De même pour les formes, et particulièrement les formes architecturales. Les formes émettent des ondes, appelées « ondes de forme », lesquelles peuvent être agressives. Les architectes de l’ancienne Egypte et de la Grèce, et ceux qui construisirent les églises romanes ou gothiques, par exemple, avaient cette connaissance. C’est pourquoi les édifices qu’ils construisirent répondaient à une loi d’harmonie pour s’intégrer au mieux dans le milieu choisi.

 Une autre question qui devrait interroger aujourd’hui nos contemporains : Qu’est que la peinture ? Je pose cette question car avec la notion « art plastique », répandue depuis quelques décennies, le gadget et la fantaisie ont remplacé la représentation du monde qui nous entoure par des subterfuges de mots qui veulent expliquer ce qu’un plasticien à fait.
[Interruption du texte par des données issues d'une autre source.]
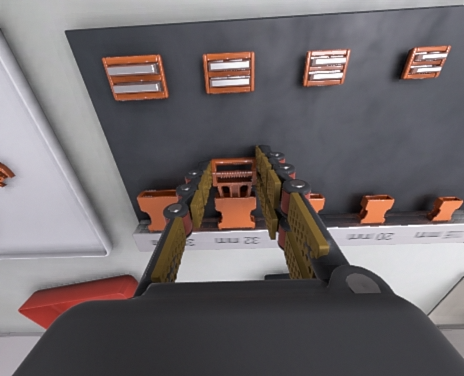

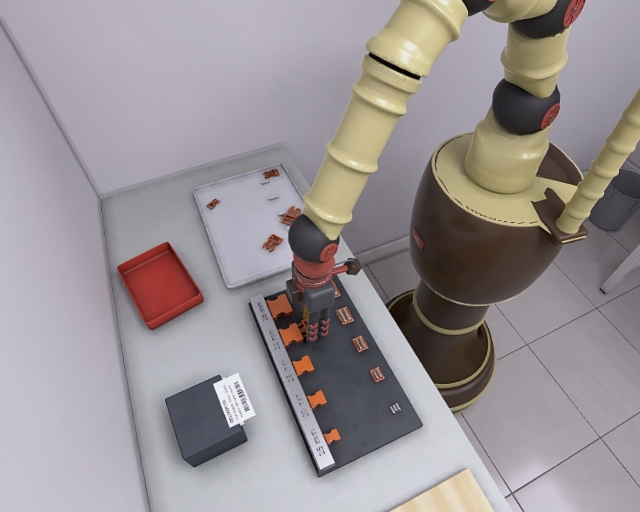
Le discours a, de cette façon, plus d’importance que la création elle-même.

Et cette autre question : Que veut-on peindre ? Ce que nous voyons ou observons et ce que nous imaginons ou rêvons sont les facteurs essentiels pour la création, mais n’y-a-t-il quelque chose derrière la réalité phénoménale ? La réalité qui nous entoure, est-elle la seule réalité ?
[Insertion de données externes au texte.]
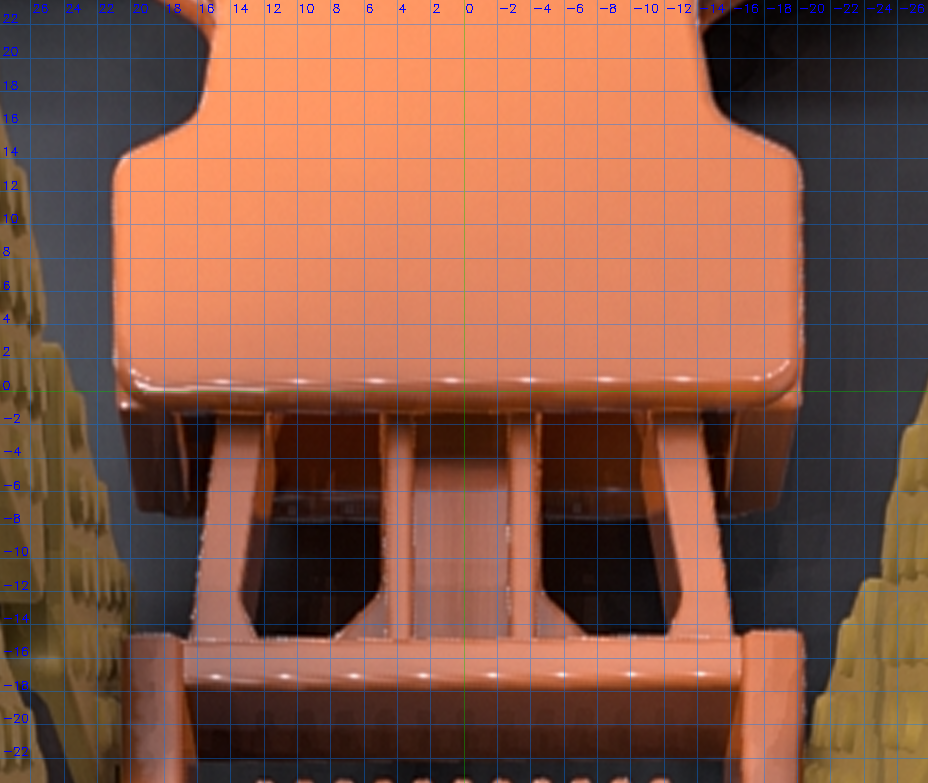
Wassily Kandinsky, renversa le mode d’observation, la façon de voir, d’observer, de montrer. Avec wassily Kandinsky, la peinture n’est plus simplement la représentation de la réalité extérieure, mais aussi de la réalité intérieure. C’est-à-dire la vie invisible de l’être. Mais est-il possible de peindre l’invisible, de le donner à voir ? Oui, si considérons que les couleurs et les formes n’appartiennent pas uniquement au monde phénoménal, qu’elles ont « une sonorité intérieure », en résonance avec ce  qui n’est pas percevable, si en leur subjectivité, en tant qu’impression, elles sont elles-mêmes invisibles. La révolution que fut l’abstraction eut une signification majeure, certainement d’un ordre spirituel. Et en congédiant la figuration, soit l’équivalent esthétique de l’objectivisme moderne, de son vide et de son désarroi, elle conduisit l’homme à lui-même et l’art à sa vocation. D’autres peintres avant lui avaient cette approche.
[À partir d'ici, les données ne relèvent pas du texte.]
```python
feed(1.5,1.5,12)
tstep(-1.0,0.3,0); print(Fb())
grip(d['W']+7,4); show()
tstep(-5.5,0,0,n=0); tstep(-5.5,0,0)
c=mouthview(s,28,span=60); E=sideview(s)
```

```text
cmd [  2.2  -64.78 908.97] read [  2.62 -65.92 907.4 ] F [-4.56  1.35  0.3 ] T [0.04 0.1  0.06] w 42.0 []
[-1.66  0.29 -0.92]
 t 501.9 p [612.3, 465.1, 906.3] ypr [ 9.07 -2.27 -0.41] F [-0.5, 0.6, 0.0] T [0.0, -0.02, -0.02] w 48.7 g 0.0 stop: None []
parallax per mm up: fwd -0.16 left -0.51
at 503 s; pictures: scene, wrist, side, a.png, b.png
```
Cependant, l’abstraction a débouché sur un non sens. Par exemple, des peintres qui se référaient à la gestuelle de la peinture calligraphique chinoise ou japonaise, n’ont pas vraiment intégré ou compris leur démarche, et leurs gestuelles qui venaient de l’intérieur et d’une parfaite maîtrise, se transformèrent trop souvent en une gesticulation pour poser sur la toile des formes qui n’avaient pas trop de sens. Car le geste qui conduisait la main et le corps restait physique au lieu d’être intérieur.

Considérant ceci, nous dirons que l’art a du sens s’il conduit l’homme à s’élever au-dessus de sa condition et s’il permet d’élargir son champ de conscience. Elargir son champ de conscience, c’est  s’éveiller à d’autres niveaux de perception et d’intérêt. S’éveiller pour mieux voir et écouter. Un roman ou une peinture, par exemple, après lecture ou attention visuelle, doit nous amener à quelque chose dont nous n’avons pas l’habitude. Si l’un ou l’autre n’est que l’expression du banal, nous resterons dans la banalité quotidienne. Si l’un ou l’autre porte une expérience réelle et intérieure, il nous portera  vers un horizon inconnu ou mal connu, nous gravirons alors quelques marches supplémentaires. Notre vie changera. Nous grandirons.